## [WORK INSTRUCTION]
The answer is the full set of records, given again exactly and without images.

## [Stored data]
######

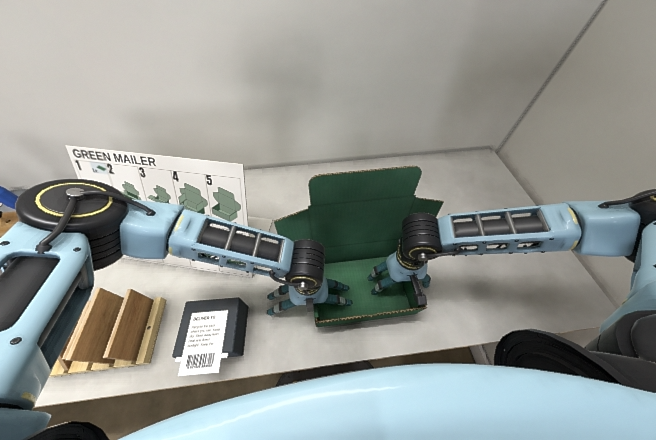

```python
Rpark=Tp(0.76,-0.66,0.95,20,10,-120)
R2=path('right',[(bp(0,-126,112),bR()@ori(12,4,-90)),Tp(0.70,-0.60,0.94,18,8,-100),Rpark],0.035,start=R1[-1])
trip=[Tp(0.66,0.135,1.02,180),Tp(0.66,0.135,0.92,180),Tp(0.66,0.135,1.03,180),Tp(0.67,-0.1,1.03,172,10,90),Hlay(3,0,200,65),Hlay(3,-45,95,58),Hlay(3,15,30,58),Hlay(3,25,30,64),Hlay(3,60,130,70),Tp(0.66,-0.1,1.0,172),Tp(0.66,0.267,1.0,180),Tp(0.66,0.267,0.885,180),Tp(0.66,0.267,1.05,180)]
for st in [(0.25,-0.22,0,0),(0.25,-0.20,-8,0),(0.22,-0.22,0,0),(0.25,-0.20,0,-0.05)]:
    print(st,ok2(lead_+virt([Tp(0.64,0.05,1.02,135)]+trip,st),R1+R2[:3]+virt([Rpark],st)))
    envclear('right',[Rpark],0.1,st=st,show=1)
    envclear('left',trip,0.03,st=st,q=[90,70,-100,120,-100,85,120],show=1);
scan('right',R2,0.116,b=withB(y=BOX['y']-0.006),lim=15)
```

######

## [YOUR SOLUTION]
```python
Rpark=Tp(0.76,-0.66,0.95,20,10,-120)
R2=path('right',[(bp(0,-126,112),bR()@ori(12,4,-90)),Tp(0.70,-0.60,0.94,18,8,-100),Rpark],0.035,start=R1[-1])
trip=[Tp(0.66,0.135,1.02,180),Tp(0.66,0.135,0.92,180),Tp(0.66,0.135,1.03,180),Tp(0.67,-0.1,1.03,172,10,90),Hlay(3,0,200,65),Hlay(3,-45,95,58),Hlay(3,15,30,58),Hlay(3,25,30,64),Hlay(3,60,130,70),Tp(0.66,-0.1,1.0,172),Tp(0.66,0.267,1.0,180),Tp(0.66,0.267,0.885,180),Tp(0.66,0.267,1.05,180)]
for st in [(0.25,-0.22,0,0),(0.25,-0.20,-8,0),(0.22,-0.22,0,0),(0.25,-0.20,0,-0.05)]:
    print(st,ok2(lead_+virt([Tp(0.64,0.05,1.02,135)]+trip,st),R1+R2[:3]+virt([Rpark],st)))
    envclear('right',[Rpark],0.1,st=st,show=1)
    envclear('left',trip,0.03,st=st,q=[90,70,-100,120,-100,85,120],show=1);
scan('right',R2,0.116,b=withB(y=BOX['y']-0.006),lim=15)
```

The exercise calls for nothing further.